Bien que l'aspect compétitif de cette émission soit un moyen de maintenir notre intérêt chaque semaine, le vote du public en fait davantage un concours de popularité. Mais gardons une certaine perspective ici.

Dancing with the Stars est un spectacle de variétés composé de méchants, de victimes et de vainqueurs. Le juge méchant Brian Redmond joue le rôle de Craig Revel Horwood de la BBC et le juge flamboyant Julian Benson est notre version de Bruno Tonioli.

Mais devons-nous vraiment prendre cela au sérieux et créer des histoires blessantes? Je suis un grand fan de l'émission et de l'original de la BBC.

Je ne cesse d'être étonné du courage des célébrités, se mettant à la télévision pour être jugées et critiquées. Eh bien, c'est bon pour eux, dis-je.

Cela m'a également fait penser à des situations similaires dans le monde des affaires. Trop souvent, j'ai vu les difficultés qu'un gestionnaire nouvellement nommé peut rencontrer lorsqu'il est promu au sein d'un groupe de pairs.

Pour une raison quelconque, ils sont souvent rabaissés, ridiculisés ou les deux.
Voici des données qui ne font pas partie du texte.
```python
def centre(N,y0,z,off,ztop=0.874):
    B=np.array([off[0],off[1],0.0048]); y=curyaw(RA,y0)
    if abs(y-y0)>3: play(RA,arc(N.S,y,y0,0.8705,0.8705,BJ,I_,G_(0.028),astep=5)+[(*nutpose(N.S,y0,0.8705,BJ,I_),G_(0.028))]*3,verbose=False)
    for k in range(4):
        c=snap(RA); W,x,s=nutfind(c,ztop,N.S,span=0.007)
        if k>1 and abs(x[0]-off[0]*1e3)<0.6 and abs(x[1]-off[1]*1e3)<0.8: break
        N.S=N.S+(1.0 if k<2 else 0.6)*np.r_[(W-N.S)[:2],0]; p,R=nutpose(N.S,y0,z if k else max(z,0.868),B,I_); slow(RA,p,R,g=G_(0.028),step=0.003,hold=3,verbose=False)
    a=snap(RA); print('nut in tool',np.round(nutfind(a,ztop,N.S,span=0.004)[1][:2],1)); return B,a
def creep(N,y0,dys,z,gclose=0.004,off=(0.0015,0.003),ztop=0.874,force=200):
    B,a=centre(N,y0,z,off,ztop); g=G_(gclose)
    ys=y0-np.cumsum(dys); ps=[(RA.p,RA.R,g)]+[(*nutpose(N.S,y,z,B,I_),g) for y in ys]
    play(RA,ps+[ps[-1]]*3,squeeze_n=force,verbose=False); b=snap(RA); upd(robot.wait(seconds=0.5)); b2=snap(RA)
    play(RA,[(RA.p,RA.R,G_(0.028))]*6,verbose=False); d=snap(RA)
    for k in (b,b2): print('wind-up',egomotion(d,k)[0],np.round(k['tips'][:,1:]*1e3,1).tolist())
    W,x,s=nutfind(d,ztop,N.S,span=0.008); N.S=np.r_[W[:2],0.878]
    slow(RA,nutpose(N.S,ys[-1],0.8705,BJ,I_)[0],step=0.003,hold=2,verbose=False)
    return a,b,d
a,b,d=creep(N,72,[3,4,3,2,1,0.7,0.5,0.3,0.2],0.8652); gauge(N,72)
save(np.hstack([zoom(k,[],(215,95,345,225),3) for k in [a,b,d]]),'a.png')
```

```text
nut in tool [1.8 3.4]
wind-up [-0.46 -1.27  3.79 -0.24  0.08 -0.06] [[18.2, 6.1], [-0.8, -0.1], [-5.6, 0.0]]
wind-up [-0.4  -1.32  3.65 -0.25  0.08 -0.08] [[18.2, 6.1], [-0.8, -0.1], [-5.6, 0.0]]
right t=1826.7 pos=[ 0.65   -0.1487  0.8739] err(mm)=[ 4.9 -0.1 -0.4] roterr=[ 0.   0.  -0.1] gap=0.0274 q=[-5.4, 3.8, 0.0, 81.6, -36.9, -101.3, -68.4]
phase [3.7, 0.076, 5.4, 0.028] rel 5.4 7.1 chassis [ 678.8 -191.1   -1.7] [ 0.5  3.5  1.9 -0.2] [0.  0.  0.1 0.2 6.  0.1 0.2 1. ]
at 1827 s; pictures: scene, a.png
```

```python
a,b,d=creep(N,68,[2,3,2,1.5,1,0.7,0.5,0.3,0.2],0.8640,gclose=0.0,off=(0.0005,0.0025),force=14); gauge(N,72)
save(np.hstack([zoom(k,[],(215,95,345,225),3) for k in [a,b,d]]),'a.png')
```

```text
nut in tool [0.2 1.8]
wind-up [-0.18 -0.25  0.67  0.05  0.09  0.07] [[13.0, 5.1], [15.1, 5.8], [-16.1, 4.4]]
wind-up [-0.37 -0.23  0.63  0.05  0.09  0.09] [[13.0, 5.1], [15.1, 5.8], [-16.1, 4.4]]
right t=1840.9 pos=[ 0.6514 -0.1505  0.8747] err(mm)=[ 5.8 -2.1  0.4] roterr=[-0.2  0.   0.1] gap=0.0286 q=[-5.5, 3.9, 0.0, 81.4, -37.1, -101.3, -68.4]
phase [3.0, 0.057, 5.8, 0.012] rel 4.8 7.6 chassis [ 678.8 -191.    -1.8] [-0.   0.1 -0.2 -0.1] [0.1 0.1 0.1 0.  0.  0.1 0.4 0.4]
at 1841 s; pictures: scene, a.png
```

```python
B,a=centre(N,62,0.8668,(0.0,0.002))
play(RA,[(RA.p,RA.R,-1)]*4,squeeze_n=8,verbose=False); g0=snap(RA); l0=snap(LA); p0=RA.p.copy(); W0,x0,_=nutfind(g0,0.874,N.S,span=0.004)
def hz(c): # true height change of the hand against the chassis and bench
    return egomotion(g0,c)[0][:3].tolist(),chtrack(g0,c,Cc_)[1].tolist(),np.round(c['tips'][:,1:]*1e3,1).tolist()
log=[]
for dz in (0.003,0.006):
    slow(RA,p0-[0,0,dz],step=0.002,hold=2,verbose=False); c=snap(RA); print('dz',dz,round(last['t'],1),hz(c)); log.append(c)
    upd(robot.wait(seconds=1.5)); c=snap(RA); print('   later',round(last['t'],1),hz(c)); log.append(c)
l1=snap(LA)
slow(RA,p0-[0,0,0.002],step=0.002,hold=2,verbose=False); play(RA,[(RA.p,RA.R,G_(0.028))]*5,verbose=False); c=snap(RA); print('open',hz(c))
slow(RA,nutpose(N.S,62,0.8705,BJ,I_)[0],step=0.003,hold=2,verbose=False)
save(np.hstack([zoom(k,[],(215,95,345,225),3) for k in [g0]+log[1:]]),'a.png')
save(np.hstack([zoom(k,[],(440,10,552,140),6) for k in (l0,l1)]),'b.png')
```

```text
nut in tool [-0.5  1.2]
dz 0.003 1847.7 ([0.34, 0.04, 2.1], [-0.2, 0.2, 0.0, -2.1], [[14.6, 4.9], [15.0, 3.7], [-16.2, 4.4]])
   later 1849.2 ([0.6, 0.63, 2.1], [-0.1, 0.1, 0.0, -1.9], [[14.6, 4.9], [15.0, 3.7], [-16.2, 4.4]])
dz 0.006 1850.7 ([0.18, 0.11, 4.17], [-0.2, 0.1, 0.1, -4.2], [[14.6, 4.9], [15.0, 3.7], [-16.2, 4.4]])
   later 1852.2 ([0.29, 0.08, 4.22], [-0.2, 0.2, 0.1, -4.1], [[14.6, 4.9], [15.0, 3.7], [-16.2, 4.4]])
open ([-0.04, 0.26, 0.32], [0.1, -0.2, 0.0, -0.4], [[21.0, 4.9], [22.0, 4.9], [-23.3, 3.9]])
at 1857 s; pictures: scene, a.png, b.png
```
Les nouvelles équipes qu'elles doivent diriger peuvent être méchantes et résistantes. Et c'est avec des gens de tous âges.

Je l'ai également vu avec des entrepreneurs lors du démarrage d'une nouvelle entreprise. Être entrepreneur peut être très consommateur et les risques qu'ils prennent avec leur argent et leur réputation exigent une grande audace.

Mais cette audace peut être vue par d'autres avec moins d'entrain que l'audace et la stupidité.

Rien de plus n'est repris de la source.